De rechtbank ziet geen aanleiding om de betrouwbaarheid van de verklaringen van aangeefster in twijfel te trekken. Deze verklaringen zijn vanaf het begin af aan steeds gedetailleerd en consistent geweest en vinden bovendien op belangrijke onderdelen bevestiging in andere bewijsmiddelen.

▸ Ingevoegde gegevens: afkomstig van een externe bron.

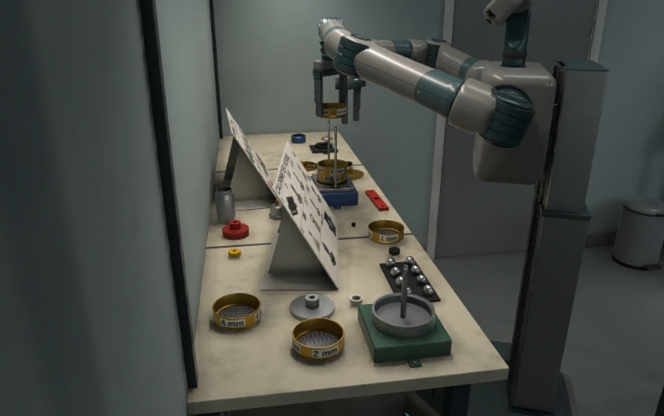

De rechtbank stelt op grond van de bovenvermelde bewijsmiddelen vast dat verdachte, nadat hij aangeefster had leren kennen en met haar naar bed was geweest, heeft gevraagd om voor hem in de prostitutie te gaan werken. Toen zij op zijn voorstel eerst niet inging, heeft hij haar bedreigd met geweld en onder druk gezet. Zo heeft hij een seksueel getint filmpje van haar, alsmede een foto van een ontblote borst, naar een vriendin van aangeefster gezonden en haar gedreigd soortgelijke filmpjes en foto’s op het internet te zetten. Aangeefster is toen samen met verdachte naar het prostitutiegebied in Den Haag gegaan en zij is later, in opdracht van verdachte, alleen daarnaartoe gegaan om informatie te krijgen over hoe zij daar als prostituee kon gaan werken. Daarna heeft zij aangifte gedaan bij de politie.
De rechtbank acht daarom wettig en overtuigend bewezen dat verdachte het onder feit 3, tweede cumulatief/alternatief, tenlastegelegde heeft begaan.
Vrijspraak 1e cumulatief/alternatief
Weliswaar kan vastgesteld worden dat verdachte samen met aangeefster naar het prostitutiegebied van Den Haag is gegaan, maar de rechtbank ziet dit slechts als een handeling van verdachte om, samen met aangeefster, de mogelijkheid te onderzoeken of zij daar als prostituee kon gaan werken. De rechtbank is van oordeel dat hier alleen sprake is geweest van handelingen die kunnen worden geduid als een begin van uitvoering gericht op voltooiing van het delict. De rechtbank zal verdachte daarom vrijspreken van het hem bij feit 3, eerste cumulatief/alternatief, tenlastegelegde.